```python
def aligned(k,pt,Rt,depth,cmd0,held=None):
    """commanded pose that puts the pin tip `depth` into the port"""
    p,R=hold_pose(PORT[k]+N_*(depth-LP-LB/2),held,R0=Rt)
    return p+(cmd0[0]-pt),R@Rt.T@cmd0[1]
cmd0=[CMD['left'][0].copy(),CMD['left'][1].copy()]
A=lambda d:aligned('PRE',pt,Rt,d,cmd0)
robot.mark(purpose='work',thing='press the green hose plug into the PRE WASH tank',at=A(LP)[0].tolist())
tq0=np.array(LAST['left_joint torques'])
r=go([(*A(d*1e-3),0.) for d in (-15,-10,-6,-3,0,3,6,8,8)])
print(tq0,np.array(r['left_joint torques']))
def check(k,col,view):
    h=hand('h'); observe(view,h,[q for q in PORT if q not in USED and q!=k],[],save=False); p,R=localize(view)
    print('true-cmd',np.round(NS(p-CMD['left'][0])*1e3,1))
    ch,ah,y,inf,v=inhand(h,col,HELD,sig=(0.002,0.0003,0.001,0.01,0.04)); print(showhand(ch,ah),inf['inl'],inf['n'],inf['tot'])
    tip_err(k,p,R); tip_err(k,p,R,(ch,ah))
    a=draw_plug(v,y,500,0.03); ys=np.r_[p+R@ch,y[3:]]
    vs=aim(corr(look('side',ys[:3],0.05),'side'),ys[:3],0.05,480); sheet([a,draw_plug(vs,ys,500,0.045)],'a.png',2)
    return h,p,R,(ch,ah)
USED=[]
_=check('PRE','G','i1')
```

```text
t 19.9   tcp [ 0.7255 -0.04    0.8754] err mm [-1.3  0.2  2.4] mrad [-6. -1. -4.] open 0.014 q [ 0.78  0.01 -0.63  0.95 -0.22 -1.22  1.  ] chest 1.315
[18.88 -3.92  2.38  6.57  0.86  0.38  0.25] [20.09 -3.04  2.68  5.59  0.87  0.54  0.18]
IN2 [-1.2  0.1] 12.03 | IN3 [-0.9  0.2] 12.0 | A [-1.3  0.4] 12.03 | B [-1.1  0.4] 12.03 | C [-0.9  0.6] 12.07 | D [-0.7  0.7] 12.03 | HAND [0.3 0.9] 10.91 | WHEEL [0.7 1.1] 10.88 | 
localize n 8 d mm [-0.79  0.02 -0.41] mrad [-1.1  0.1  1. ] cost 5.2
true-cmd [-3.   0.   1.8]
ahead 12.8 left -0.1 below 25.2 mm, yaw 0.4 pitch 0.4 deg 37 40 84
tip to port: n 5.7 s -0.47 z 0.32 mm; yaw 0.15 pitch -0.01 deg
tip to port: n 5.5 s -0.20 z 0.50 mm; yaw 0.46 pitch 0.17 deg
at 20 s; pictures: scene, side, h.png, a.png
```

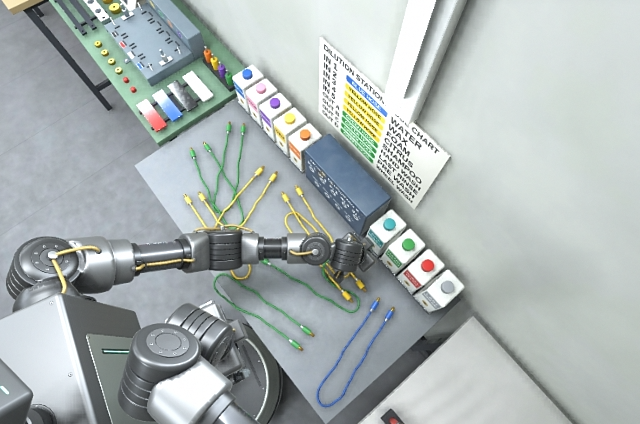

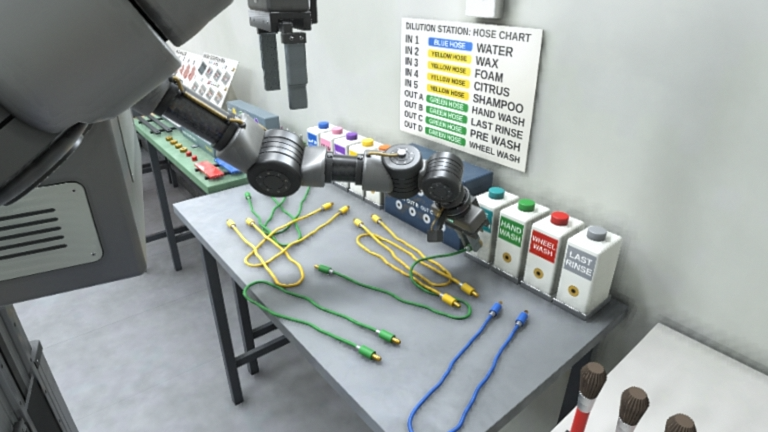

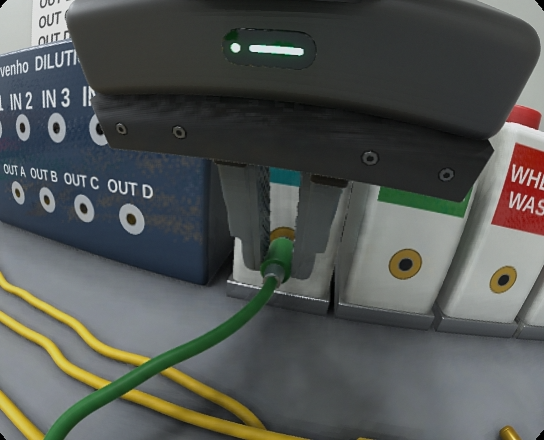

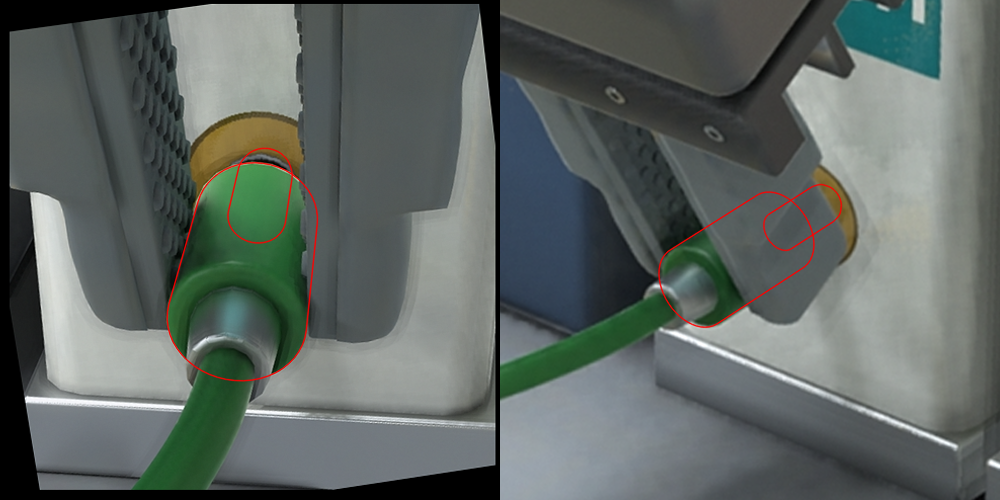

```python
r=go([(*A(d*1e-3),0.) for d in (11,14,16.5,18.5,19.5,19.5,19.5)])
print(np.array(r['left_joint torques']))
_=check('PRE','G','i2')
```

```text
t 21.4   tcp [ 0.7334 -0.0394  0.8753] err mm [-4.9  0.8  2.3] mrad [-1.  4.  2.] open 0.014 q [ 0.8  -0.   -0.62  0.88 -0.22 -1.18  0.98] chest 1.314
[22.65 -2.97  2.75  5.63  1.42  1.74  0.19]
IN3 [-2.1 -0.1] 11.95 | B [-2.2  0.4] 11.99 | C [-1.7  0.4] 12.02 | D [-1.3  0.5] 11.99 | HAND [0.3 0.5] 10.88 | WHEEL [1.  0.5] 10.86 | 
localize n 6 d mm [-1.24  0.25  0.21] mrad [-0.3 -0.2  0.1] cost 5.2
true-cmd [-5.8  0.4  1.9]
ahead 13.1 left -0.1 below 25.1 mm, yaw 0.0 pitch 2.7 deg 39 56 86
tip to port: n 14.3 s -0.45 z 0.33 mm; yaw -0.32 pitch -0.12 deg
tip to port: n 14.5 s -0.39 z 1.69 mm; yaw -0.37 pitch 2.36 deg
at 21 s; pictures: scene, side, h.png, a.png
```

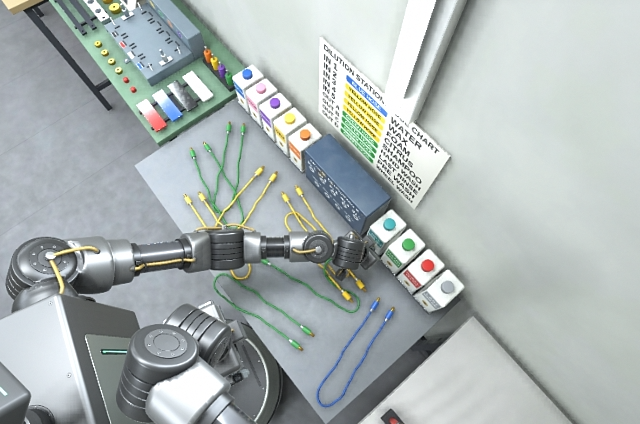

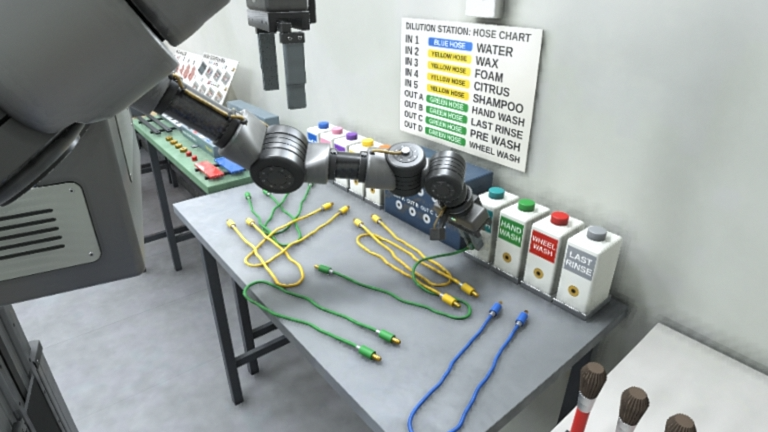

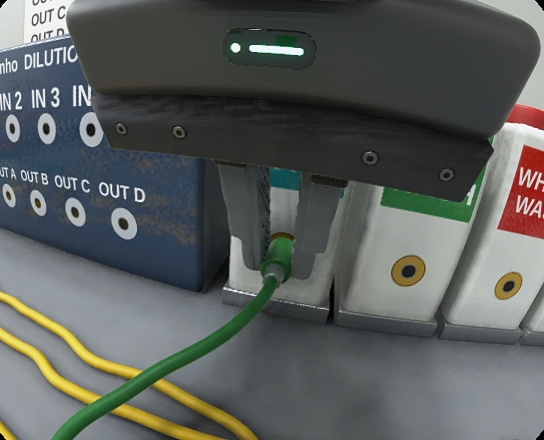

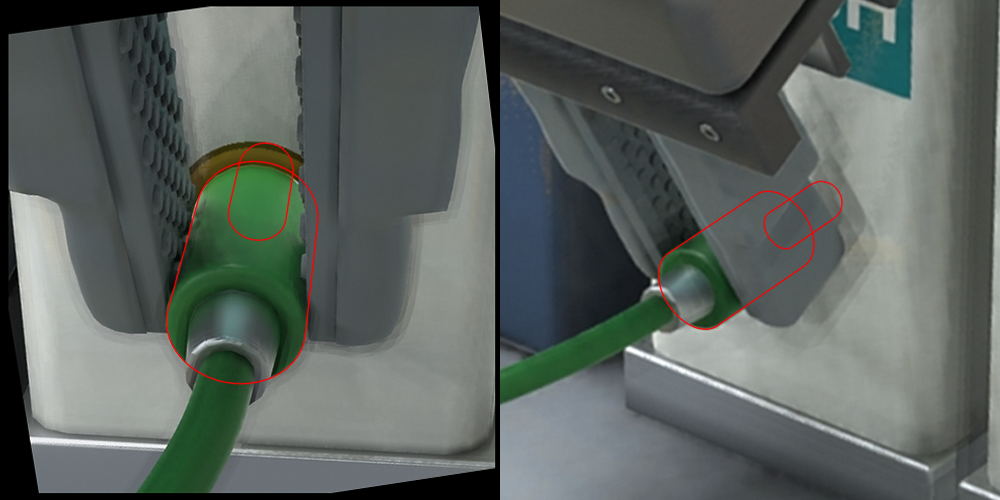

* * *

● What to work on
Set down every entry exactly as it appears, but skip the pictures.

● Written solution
```python
def aligned(k,pt,Rt,depth,cmd0,held=None):
    """commanded pose that puts the pin tip `depth` into the port"""
    p,R=hold_pose(PORT[k]+N_*(depth-LP-LB/2),held,R0=Rt)
    return p+(cmd0[0]-pt),R@Rt.T@cmd0[1]
cmd0=[CMD['left'][0].copy(),CMD['left'][1].copy()]
A=lambda d:aligned('PRE',pt,Rt,d,cmd0)
robot.mark(purpose='work',thing='press the green hose plug into the PRE WASH tank',at=A(LP)[0].tolist())
tq0=np.array(LAST['left_joint torques'])
r=go([(*A(d*1e-3),0.) for d in (-15,-10,-6,-3,0,3,6,8,8)])
print(tq0,np.array(r['left_joint torques']))
def check(k,col,view):
    h=hand('h'); observe(view,h,[q for q in PORT if q not in USED and q!=k],[],save=False); p,R=localize(view)
    print('true-cmd',np.round(NS(p-CMD['left'][0])*1e3,1))
    ch,ah,y,inf,v=inhand(h,col,HELD,sig=(0.002,0.0003,0.001,0.01,0.04)); print(showhand(ch,ah),inf['inl'],inf['n'],inf['tot'])
    tip_err(k,p,R); tip_err(k,p,R,(ch,ah))
    a=draw_plug(v,y,500,0.03); ys=np.r_[p+R@ch,y[3:]]
    vs=aim(corr(look('side',ys[:3],0.05),'side'),ys[:3],0.05,480); sheet([a,draw_plug(vs,ys,500,0.045)],'a.png',2)
    return h,p,R,(ch,ah)
USED=[]
_=check('PRE','G','i1')
```

```text
t 19.9   tcp [ 0.7255 -0.04    0.8754] err mm [-1.3  0.2  2.4] mrad [-6. -1. -4.] open 0.014 q [ 0.78  0.01 -0.63  0.95 -0.22 -1.22  1.  ] chest 1.315
[18.88 -3.92  2.38  6.57  0.86  0.38  0.25] [20.09 -3.04  2.68  5.59  0.87  0.54  0.18]
IN2 [-1.2  0.1] 12.03 | IN3 [-0.9  0.2] 12.0 | A [-1.3  0.4] 12.03 | B [-1.1  0.4] 12.03 | C [-0.9  0.6] 12.07 | D [-0.7  0.7] 12.03 | HAND [0.3 0.9] 10.91 | WHEEL [0.7 1.1] 10.88 | 
localize n 8 d mm [-0.79  0.02 -0.41] mrad [-1.1  0.1  1. ] cost 5.2
true-cmd [-3.   0.   1.8]
ahead 12.8 left -0.1 below 25.2 mm, yaw 0.4 pitch 0.4 deg 37 40 84
tip to port: n 5.7 s -0.47 z 0.32 mm; yaw 0.15 pitch -0.01 deg
tip to port: n 5.5 s -0.20 z 0.50 mm; yaw 0.46 pitch 0.17 deg
at 20 s; pictures: scene, side, h.png, a.png
```





```python
r=go([(*A(d*1e-3),0.) for d in (11,14,16.5,18.5,19.5,19.5,19.5)])
print(np.array(r['left_joint torques']))
_=check('PRE','G','i2')
```

```text
t 21.4   tcp [ 0.7334 -0.0394  0.8753] err mm [-4.9  0.8  2.3] mrad [-1.  4.  2.] open 0.014 q [ 0.8  -0.   -0.62  0.88 -0.22 -1.18  0.98] chest 1.314
[22.65 -2.97  2.75  5.63  1.42  1.74  0.19]
IN3 [-2.1 -0.1] 11.95 | B [-2.2  0.4] 11.99 | C [-1.7  0.4] 12.02 | D [-1.3  0.5] 11.99 | HAND [0.3 0.5] 10.88 | WHEEL [1.  0.5] 10.86 | 
localize n 6 d mm [-1.24  0.25  0.21] mrad [-0.3 -0.2  0.1] cost 5.2
true-cmd [-5.8  0.4  1.9]
ahead 13.1 left -0.1 below 25.1 mm, yaw 0.0 pitch 2.7 deg 39 56 86
tip to port: n 14.3 s -0.45 z 0.33 mm; yaw -0.32 pitch -0.12 deg
tip to port: n 14.5 s -0.39 z 1.69 mm; yaw -0.37 pitch 2.36 deg
at 21 s; pictures: scene, side, h.png, a.png
```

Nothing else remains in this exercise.